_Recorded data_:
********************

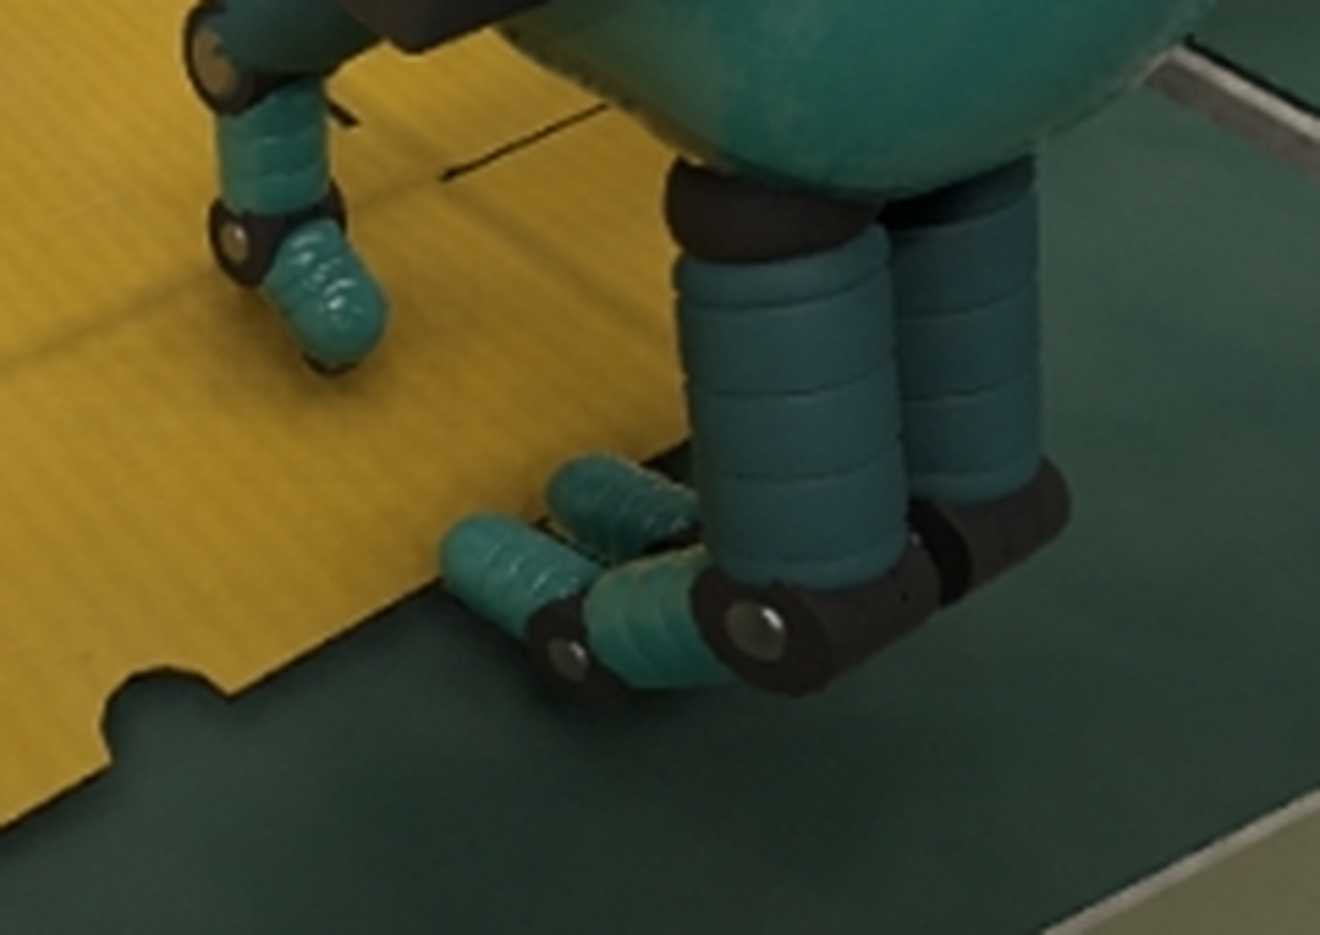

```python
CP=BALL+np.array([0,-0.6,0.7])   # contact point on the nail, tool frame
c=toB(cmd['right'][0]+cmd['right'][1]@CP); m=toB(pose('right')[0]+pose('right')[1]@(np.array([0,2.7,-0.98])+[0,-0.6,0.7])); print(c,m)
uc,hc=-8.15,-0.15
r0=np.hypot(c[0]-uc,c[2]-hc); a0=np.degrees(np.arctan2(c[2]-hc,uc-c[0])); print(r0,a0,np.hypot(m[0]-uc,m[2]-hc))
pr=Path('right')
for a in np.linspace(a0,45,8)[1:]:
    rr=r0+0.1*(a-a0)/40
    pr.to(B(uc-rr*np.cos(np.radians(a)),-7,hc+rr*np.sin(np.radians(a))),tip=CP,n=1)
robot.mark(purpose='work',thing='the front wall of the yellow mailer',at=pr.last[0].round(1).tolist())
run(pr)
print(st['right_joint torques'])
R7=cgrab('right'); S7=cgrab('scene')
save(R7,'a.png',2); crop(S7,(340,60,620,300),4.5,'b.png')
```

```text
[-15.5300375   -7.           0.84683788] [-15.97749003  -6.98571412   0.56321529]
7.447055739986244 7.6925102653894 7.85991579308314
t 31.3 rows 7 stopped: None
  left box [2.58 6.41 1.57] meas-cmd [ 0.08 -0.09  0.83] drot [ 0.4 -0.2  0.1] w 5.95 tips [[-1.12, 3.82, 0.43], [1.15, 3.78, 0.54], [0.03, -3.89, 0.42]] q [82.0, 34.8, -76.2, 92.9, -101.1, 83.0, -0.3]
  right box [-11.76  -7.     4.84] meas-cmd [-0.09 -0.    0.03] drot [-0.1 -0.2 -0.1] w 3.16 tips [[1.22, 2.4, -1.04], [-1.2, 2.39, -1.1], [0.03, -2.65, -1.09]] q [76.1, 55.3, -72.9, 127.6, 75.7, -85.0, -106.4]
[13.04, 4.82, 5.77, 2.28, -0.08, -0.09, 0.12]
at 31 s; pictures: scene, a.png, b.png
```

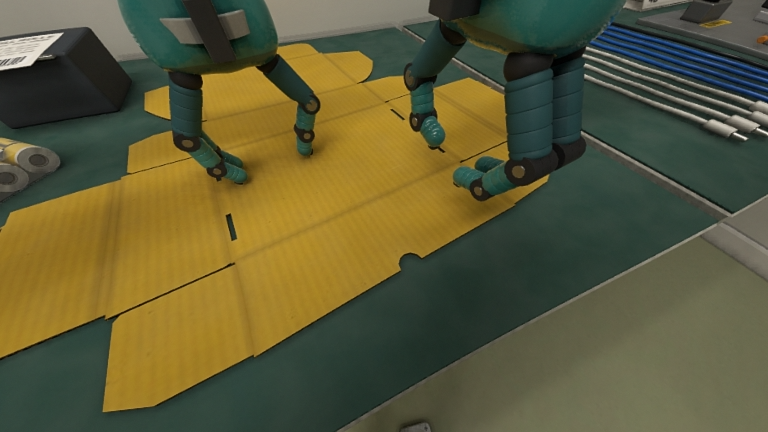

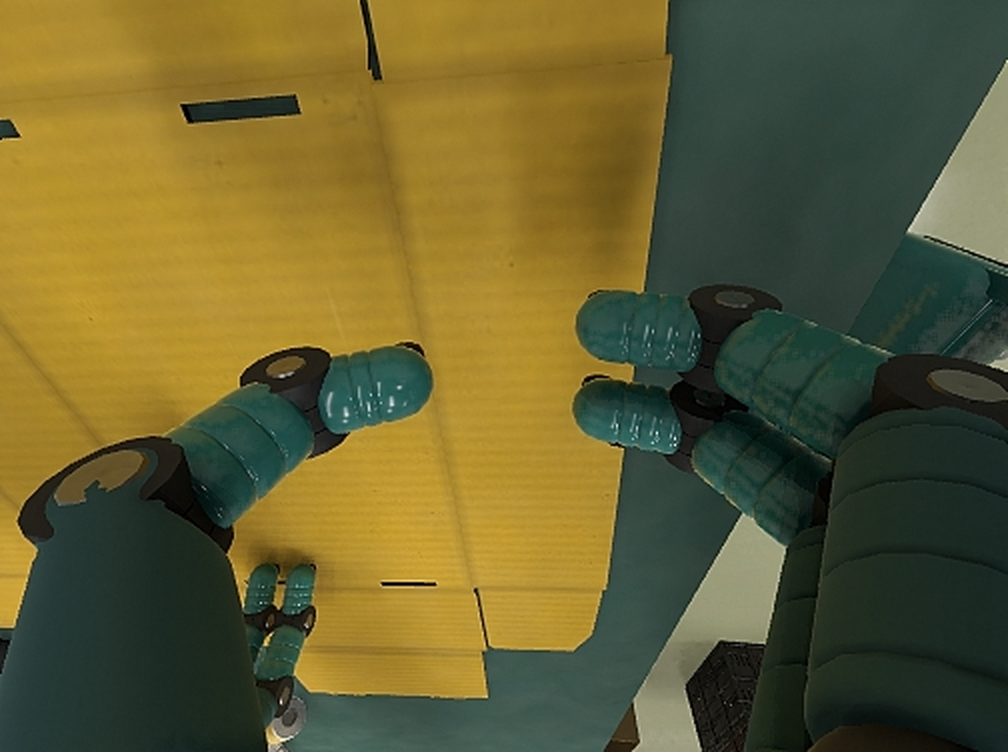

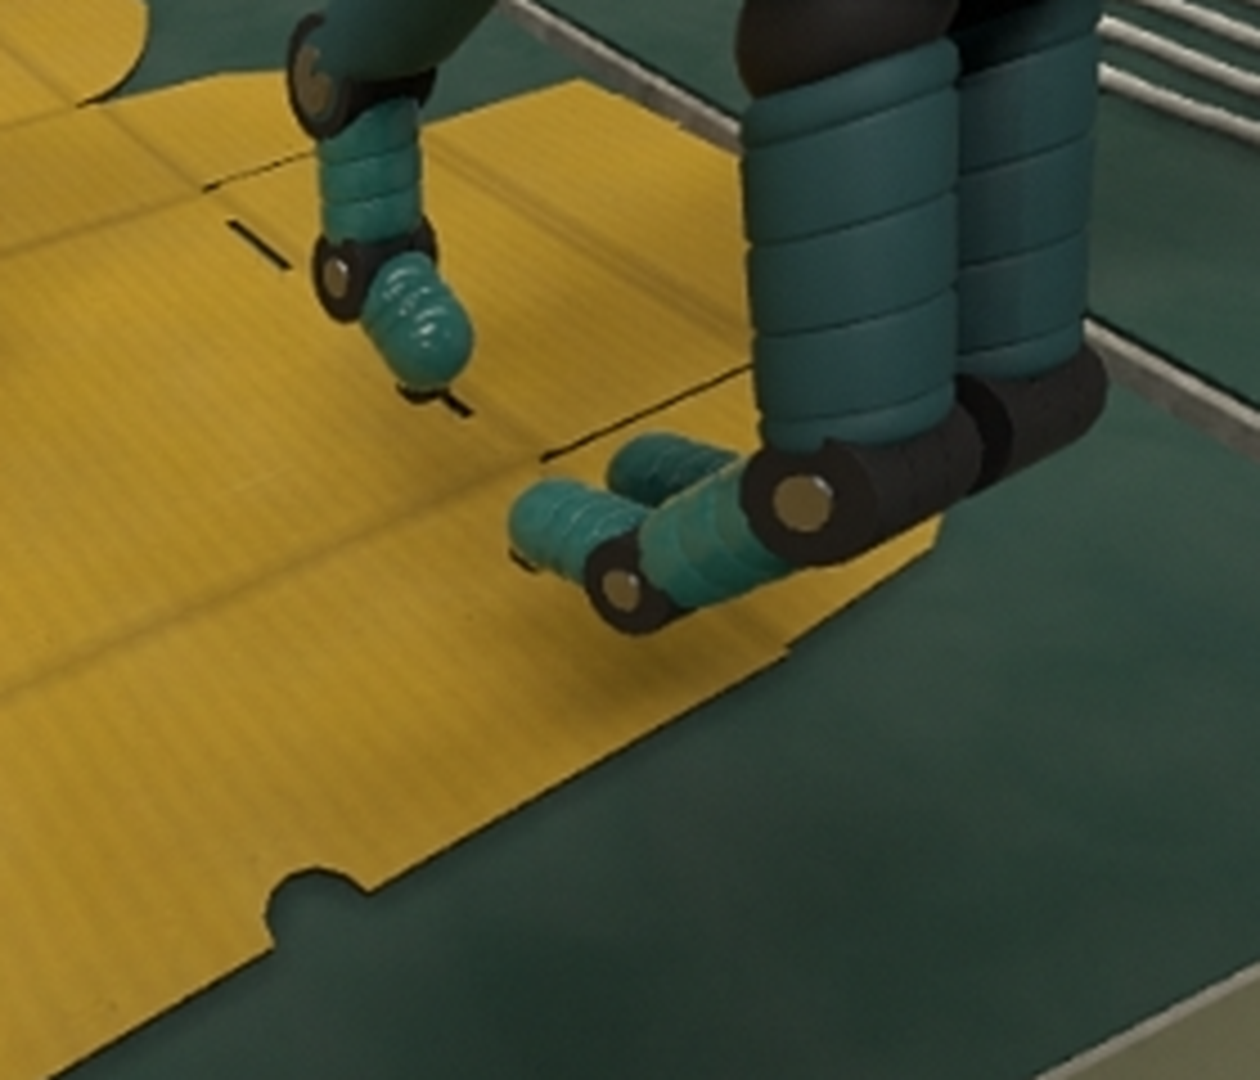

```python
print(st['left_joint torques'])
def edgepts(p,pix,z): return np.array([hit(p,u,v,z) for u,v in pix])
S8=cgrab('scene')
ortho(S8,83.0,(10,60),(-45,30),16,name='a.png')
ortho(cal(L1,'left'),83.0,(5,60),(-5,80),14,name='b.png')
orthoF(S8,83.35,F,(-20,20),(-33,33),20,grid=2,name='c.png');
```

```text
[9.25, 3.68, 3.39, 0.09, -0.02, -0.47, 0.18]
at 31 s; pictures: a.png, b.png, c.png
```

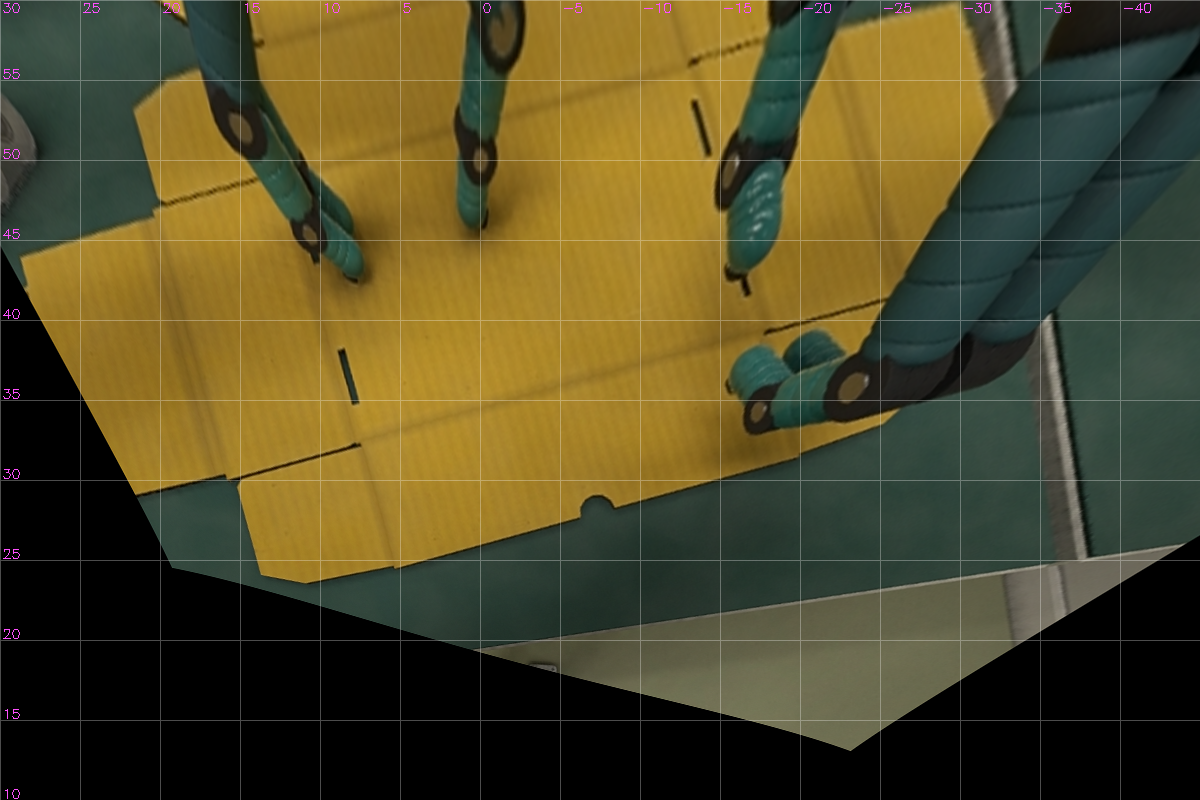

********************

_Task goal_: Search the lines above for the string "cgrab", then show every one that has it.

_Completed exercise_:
R7=cgrab('right'); S7=cgrab('scene')
S8=cgrab('scene')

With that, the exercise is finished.